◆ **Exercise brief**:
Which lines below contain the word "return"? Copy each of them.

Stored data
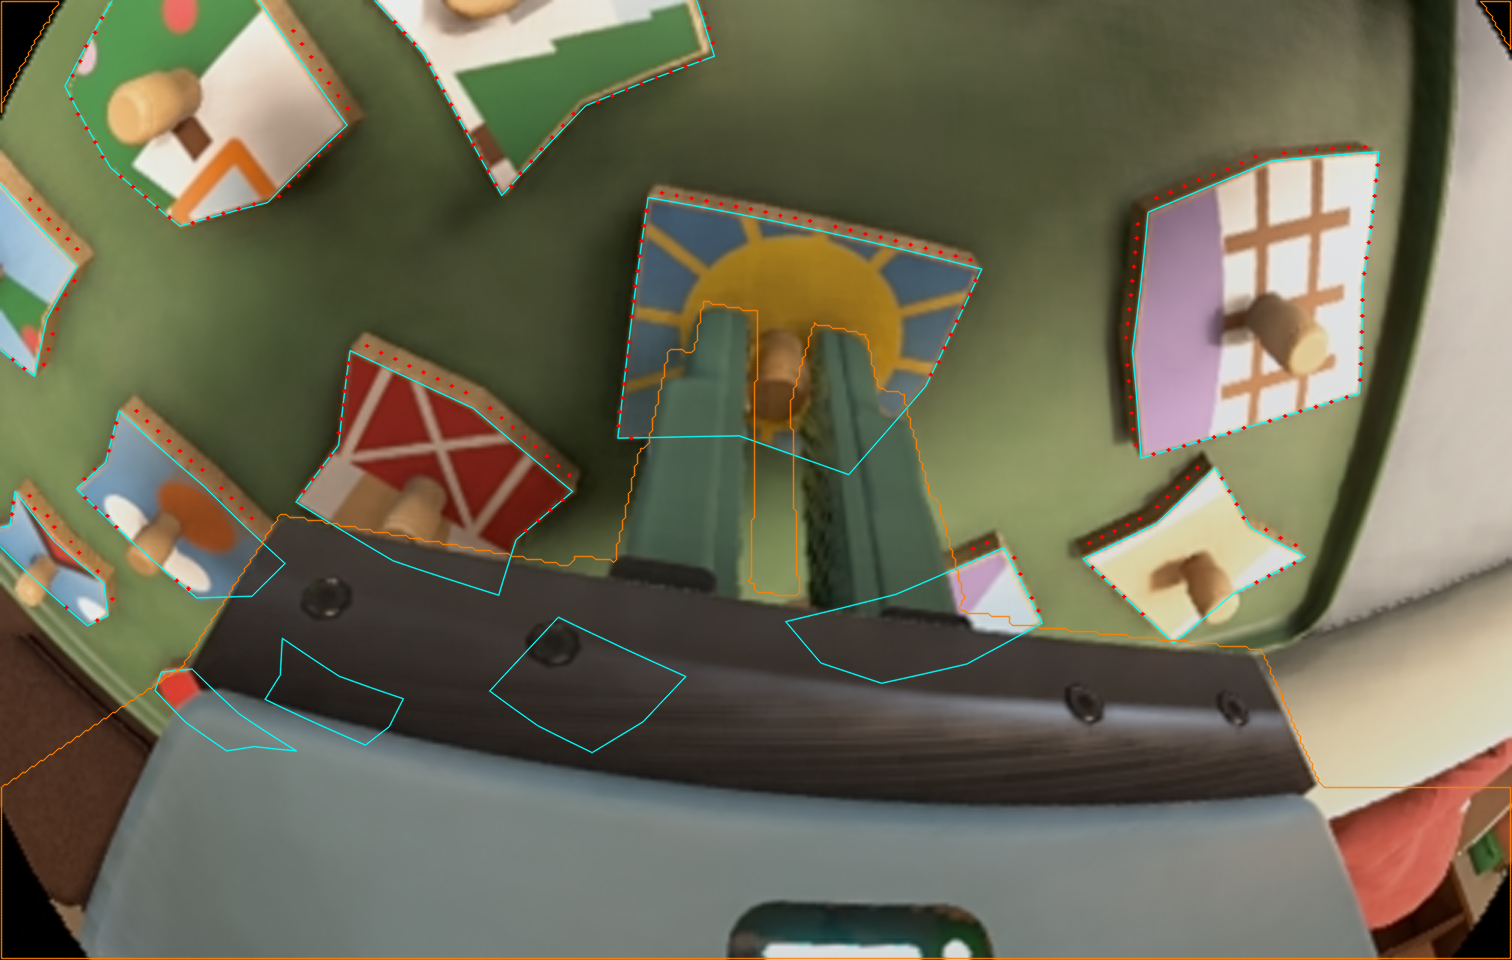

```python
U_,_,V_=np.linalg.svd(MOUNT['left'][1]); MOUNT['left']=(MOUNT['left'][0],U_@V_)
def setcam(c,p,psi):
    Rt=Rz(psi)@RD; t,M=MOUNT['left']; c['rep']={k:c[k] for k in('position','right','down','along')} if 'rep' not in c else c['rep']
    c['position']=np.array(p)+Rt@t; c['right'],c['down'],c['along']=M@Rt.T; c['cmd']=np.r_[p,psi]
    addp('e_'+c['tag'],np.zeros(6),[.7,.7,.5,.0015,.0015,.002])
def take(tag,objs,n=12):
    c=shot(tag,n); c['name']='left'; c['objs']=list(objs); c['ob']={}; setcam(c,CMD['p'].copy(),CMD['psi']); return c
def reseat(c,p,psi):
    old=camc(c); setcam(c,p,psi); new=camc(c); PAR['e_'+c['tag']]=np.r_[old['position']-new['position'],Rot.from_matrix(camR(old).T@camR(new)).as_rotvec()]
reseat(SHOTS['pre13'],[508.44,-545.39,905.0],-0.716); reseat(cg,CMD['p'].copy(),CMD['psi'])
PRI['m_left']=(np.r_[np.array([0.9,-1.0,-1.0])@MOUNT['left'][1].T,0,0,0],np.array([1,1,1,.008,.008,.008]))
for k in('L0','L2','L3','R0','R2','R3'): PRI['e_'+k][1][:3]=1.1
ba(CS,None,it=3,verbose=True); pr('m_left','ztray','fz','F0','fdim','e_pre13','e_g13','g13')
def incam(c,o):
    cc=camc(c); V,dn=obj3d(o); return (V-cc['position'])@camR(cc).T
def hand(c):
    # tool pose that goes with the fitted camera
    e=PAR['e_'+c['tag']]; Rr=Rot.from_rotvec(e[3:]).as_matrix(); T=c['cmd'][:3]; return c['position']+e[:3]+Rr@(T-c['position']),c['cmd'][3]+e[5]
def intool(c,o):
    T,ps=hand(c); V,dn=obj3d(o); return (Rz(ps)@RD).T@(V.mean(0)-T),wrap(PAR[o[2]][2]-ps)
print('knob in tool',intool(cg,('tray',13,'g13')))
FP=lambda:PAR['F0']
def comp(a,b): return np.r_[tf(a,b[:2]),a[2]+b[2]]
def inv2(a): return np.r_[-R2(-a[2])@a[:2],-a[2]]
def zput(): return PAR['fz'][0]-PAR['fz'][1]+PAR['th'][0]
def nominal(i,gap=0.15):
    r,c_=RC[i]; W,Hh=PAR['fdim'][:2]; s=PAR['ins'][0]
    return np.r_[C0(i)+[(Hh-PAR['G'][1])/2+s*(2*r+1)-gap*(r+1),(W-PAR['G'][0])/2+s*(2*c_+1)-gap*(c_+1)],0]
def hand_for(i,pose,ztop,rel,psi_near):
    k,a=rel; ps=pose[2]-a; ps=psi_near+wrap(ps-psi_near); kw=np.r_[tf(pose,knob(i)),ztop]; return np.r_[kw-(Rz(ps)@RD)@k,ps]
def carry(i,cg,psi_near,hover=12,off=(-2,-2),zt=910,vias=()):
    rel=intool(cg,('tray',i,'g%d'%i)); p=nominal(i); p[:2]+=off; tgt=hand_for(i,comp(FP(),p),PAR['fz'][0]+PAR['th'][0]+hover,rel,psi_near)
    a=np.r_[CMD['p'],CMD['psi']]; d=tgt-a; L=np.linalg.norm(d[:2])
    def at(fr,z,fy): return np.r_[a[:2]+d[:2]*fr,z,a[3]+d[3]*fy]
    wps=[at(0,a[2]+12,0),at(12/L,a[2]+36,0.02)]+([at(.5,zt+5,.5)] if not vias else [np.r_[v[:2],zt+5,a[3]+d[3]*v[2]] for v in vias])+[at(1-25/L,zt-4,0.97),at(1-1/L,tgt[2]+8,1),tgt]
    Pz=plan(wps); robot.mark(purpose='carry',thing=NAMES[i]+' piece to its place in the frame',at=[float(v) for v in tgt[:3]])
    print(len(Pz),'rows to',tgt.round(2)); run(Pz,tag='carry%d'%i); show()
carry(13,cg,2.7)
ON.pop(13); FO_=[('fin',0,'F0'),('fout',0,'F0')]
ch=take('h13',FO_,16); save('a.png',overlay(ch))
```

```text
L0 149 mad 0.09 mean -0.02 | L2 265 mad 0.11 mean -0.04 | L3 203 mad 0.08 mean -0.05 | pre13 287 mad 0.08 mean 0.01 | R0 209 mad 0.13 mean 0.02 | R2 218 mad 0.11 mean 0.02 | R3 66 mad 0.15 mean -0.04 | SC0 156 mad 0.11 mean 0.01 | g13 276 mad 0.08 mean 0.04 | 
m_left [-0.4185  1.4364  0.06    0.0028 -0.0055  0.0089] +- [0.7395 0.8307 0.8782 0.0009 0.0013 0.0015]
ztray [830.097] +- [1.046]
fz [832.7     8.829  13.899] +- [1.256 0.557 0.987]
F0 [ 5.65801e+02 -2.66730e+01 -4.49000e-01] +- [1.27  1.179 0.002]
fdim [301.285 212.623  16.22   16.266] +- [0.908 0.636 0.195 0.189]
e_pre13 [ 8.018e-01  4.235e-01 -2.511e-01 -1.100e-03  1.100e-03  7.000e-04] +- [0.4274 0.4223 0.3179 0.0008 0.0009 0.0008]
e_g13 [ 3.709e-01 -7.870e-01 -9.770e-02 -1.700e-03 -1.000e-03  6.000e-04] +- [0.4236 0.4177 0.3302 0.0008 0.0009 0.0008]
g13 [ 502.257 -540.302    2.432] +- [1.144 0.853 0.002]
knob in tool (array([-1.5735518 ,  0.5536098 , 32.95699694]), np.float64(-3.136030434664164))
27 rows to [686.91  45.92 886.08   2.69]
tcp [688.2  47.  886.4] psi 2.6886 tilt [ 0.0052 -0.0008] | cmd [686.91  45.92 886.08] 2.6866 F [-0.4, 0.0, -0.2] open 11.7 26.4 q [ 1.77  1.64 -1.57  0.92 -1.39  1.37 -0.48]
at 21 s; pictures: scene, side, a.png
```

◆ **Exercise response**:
    c=shot(tag,n); c['name']='left'; c['objs']=list(objs); c['ob']={}; setcam(c,CMD['p'].copy(),CMD['psi']); return c
    cc=camc(c); V,dn=obj3d(o); return (V-cc['position'])@camR(cc).T
    e=PAR['e_'+c['tag']]; Rr=Rot.from_rotvec(e[3:]).as_matrix(); T=c['cmd'][:3]; return c['position']+e[:3]+Rr@(T-c['position']),c['cmd'][3]+e[5]
    T,ps=hand(c); V,dn=obj3d(o); return (Rz(ps)@RD).T@(V.mean(0)-T),wrap(PAR[o[2]][2]-ps)
def comp(a,b): return np.r_[tf(a,b[:2]),a[2]+b[2]]
def inv2(a): return np.r_[-R2(-a[2])@a[:2],-a[2]]
def zput(): return PAR['fz'][0]-PAR['fz'][1]+PAR['th'][0]
    return np.r_[C0(i)+[(Hh-PAR['G'][1])/2+s*(2*r+1)-gap*(r+1),(W-PAR['G'][0])/2+s*(2*c_+1)-gap*(c_+1)],0]
    k,a=rel; ps=pose[2]-a; ps=psi_near+wrap(ps-psi_near); kw=np.r_[tf(pose,knob(i)),ztop]; return np.r_[kw-(Rz(ps)@RD)@k,ps]
    def at(fr,z,fy): return np.r_[a[:2]+d[:2]*fr,z,a[3]+d[3]*fy]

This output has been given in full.